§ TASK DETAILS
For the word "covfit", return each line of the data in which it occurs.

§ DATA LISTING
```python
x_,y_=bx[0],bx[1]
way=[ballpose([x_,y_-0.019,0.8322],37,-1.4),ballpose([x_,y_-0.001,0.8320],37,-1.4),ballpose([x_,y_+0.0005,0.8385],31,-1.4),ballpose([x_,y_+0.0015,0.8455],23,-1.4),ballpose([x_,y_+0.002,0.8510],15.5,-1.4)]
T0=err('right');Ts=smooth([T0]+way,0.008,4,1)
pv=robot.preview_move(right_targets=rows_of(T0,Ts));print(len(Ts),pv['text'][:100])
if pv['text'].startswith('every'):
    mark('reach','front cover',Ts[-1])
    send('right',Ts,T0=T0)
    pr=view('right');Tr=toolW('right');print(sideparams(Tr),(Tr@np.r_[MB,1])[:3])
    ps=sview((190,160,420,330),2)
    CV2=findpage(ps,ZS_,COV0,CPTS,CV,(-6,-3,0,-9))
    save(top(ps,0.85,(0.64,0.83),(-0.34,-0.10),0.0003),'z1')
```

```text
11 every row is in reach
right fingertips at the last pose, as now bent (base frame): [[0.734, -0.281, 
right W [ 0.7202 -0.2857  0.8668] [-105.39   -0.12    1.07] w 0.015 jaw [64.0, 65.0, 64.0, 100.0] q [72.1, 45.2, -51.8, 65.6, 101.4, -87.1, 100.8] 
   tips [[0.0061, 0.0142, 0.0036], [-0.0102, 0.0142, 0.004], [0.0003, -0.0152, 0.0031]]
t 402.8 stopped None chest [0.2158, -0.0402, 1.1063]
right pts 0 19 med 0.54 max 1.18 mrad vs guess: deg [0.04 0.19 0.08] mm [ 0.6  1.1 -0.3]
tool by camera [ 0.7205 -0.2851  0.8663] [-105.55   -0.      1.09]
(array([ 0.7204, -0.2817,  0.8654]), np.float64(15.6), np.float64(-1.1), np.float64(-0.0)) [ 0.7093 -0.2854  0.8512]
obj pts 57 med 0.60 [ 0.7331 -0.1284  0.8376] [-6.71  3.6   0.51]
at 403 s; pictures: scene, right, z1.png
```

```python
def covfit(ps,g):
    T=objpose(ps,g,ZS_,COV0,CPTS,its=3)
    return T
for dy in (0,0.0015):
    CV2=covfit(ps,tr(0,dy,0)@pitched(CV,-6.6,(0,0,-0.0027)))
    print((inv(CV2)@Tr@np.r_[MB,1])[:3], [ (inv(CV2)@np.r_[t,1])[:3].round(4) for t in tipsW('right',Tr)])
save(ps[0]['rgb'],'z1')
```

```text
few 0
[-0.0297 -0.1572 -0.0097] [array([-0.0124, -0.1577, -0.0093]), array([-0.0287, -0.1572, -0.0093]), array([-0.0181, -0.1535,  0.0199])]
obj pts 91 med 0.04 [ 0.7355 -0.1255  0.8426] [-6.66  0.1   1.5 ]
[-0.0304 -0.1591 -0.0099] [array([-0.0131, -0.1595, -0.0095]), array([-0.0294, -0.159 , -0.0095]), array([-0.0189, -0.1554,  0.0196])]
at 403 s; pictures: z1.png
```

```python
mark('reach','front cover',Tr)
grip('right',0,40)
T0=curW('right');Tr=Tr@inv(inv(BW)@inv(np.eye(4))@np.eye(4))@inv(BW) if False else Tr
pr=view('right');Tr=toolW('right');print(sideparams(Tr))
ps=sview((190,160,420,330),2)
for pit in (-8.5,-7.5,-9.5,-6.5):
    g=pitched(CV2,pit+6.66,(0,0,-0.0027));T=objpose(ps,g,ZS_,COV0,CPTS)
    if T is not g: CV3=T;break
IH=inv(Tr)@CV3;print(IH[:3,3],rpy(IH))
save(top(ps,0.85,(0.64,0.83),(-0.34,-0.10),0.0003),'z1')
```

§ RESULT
def covfit(ps,g):
    CV2=covfit(ps,tr(0,dy,0)@pitched(CV,-6.6,(0,0,-0.0027)))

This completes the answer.